Gerade diese sozialen Bereiche haben meistens falsche Vorstellungen wenn sie aufschlagen. Ich kann mich da noch sehr gut an meine Praktikanten erinnern die allesamt ein anderes Bild hatten. Alle dachten im Rettungsdienst kann man Menschen helfen und sie heilen, aber im Endeffekt ist man nur der Taxifahrer, seelische Mülleimer und verlängert das Leben, auch wenn es teilweise nicht mehr Lebenswert ist für die Patienten. Das dort auch Menschen sterben und dabei mal entstellt sind und mal nicht, dass hat sich vorher niemand ausgedacht und im Traum daran gedacht bis sie das sehen mussten.
Klar habe ich die Schulpraktikanten nicht in die erste Reihe gestellt nachdem jemand vor den Zug gesprungen ist, aber auch nicht in Watte gepackt. Denn sie sollten wissen worauf sie sich einlassen und die Realität kennenlernen anstatt auf der bunten Wolke in der Ponywelt zu sitzen und nur an das schöne in dem Beruf denken.
Ich würde eher sagen, dass es auch der Zweck eines Praktikums ist, Illusionen zu zerstören und den Kontakt mit der Realität zu ermöglichen. Wenn man noch nie auch nur eine Stunden in einem Job gearbeitet und sich auch noch nie mit den Leuten befasst hat, die man in einem bestimmten Job findet, ist es einfach, sich eine wunder wie tolle Arbeit vorzustellen, die man praktisch auch gratis machen würde.
Aber die Realität sieht immer anders aus, und in jedem Job gibt es unter den Kollegen und Vorgesetzten ganz reizende, selbstlose Gestalten, aber auch absolute Idioten. Und nur weil es sich um einen Sozialberuf handelt, arbeiten dort bestimmt nicht nur die guten Menschen aus purem Idealismus für kleines Geld, genauso wenig, wie im harten, kalten Kapitalismus nur Ellbogenmentalität herrscht und jeder nur in die eigene Tasche wirtschaftet.
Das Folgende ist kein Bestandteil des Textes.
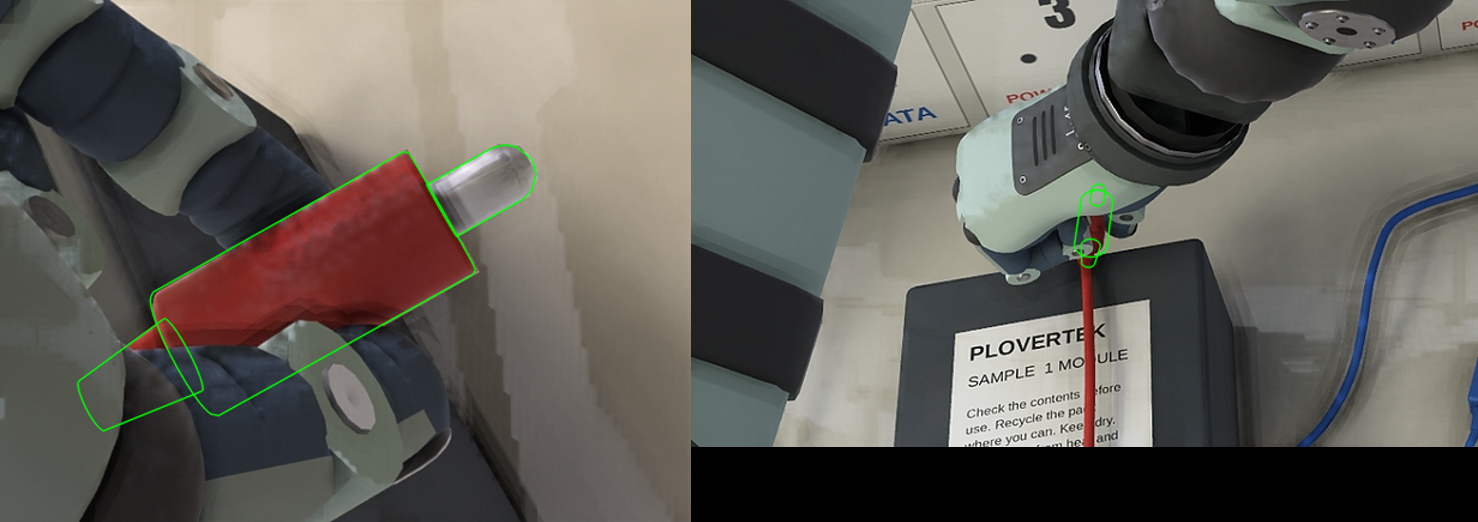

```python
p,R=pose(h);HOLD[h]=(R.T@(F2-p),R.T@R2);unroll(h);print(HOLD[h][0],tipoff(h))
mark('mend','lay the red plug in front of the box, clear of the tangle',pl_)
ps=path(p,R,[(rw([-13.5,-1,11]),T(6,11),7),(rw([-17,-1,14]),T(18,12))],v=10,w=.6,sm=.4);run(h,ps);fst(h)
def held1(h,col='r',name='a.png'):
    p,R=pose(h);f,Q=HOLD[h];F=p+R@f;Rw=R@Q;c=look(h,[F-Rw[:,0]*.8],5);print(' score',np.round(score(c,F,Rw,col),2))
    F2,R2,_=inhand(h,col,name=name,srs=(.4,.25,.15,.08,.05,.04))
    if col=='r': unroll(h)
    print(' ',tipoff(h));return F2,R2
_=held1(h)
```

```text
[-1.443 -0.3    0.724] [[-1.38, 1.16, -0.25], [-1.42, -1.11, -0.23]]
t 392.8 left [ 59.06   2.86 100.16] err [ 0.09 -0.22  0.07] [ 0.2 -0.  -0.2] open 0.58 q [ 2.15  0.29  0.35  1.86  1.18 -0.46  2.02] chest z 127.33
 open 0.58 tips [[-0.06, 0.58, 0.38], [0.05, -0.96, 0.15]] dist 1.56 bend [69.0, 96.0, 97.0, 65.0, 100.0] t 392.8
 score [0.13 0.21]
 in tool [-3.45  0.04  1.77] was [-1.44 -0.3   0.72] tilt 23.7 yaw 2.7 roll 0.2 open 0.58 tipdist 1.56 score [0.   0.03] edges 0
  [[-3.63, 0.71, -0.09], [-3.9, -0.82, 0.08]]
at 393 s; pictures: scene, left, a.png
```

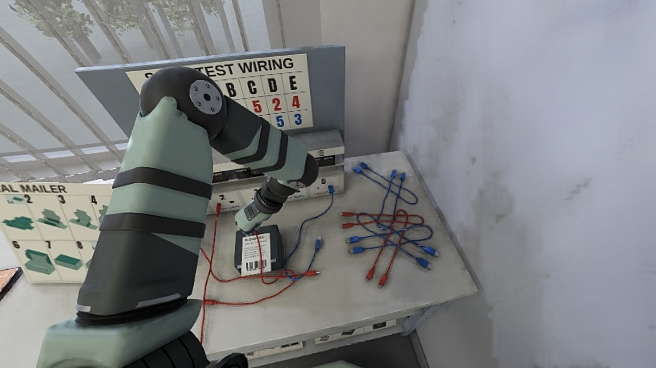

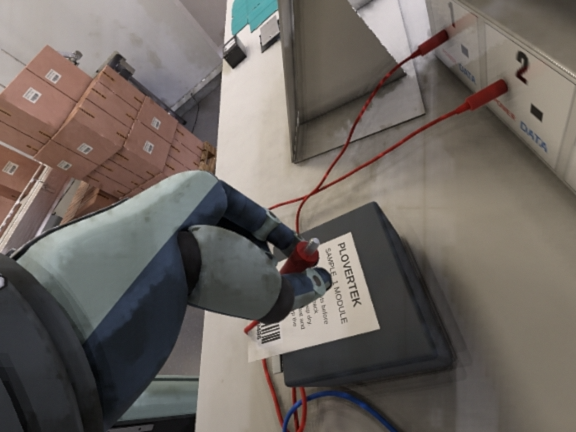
Gerade deswegen halte ich Praktika für sinnvoll, weil es nicht ihr Zweck ist, den potenziellen Mitarbeitern eine perfekte heile Arbeitswelt vorzugaukeln, sondern auch die Schattenseiten aufzuzeigen. Dass hier Enttäuschungen vorprogrammiert sind, ist natürlich für den Einzelnen schade, aber ich glaube auch nicht, dass es besser ist, wenn man die Scheuklappen auflässt und erst dann ruckartig auf dem Boden der Tatsachen landet, wenn es so schnell kein Zurück mehr gibt.
Ich würde auch sagen, dass ein Praktikum genau dafür da ist, dass man sich eben anschaut, wie ein Job wirklich ist und ob es tatsächlich das ist, was man sich vorgestellt hat. Ich habe mein Schülerpraktikum in einem Hotel gemacht, weil ich den Wunsch wirklich auch hatte, als Hotelfachfrau zu arbeiten. Zum Glück habe ich das Praktikum gemacht und dabei festgestellt, dass dieser Beruf doch nichts für mich ist.
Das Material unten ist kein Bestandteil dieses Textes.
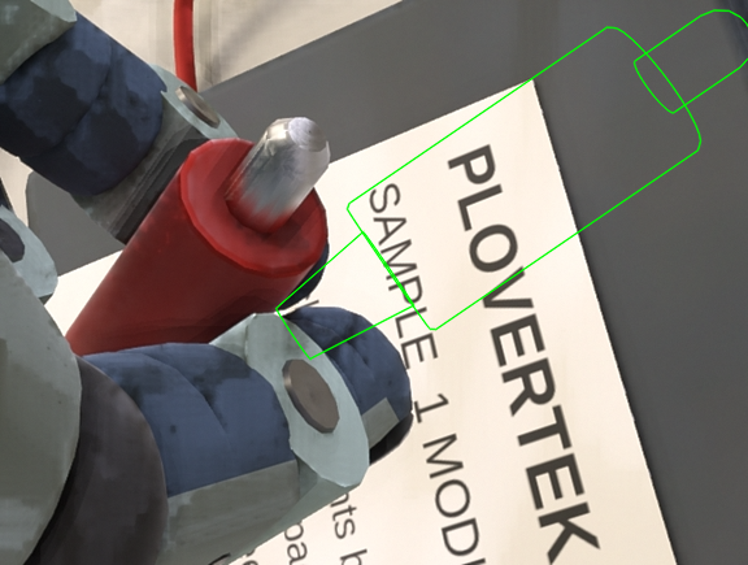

Darum finde ich so ein Praktikum sehr gut, weil man so hinter die Kulissen des Berufswunsches schauen kann. Sicher kann es manchmal dazu führen, dass man feststellt, dass der Beruf toll ist, aber wenn man das Gegenteil feststellt und vielleicht desillusioniert ist, weil man sich wer weiß was erhofft hat, dann finde ich es auch gut, weil man nur ein Praktikum gemacht hat und keinen Ausbildungsvertrag unterschrieben oder so etwas.
Sicher ist es dann, wenn man sich sehr auf diesen Berufszweig versteift hat, erst einmal so, dass die Illusion zerstört wurde und man ohne einen Berufswunsch da steht. Das ist nicht so schön. Aber dann kann man sich neu orientieren und vielleicht einen Job finden, der viel besser zu einem passt.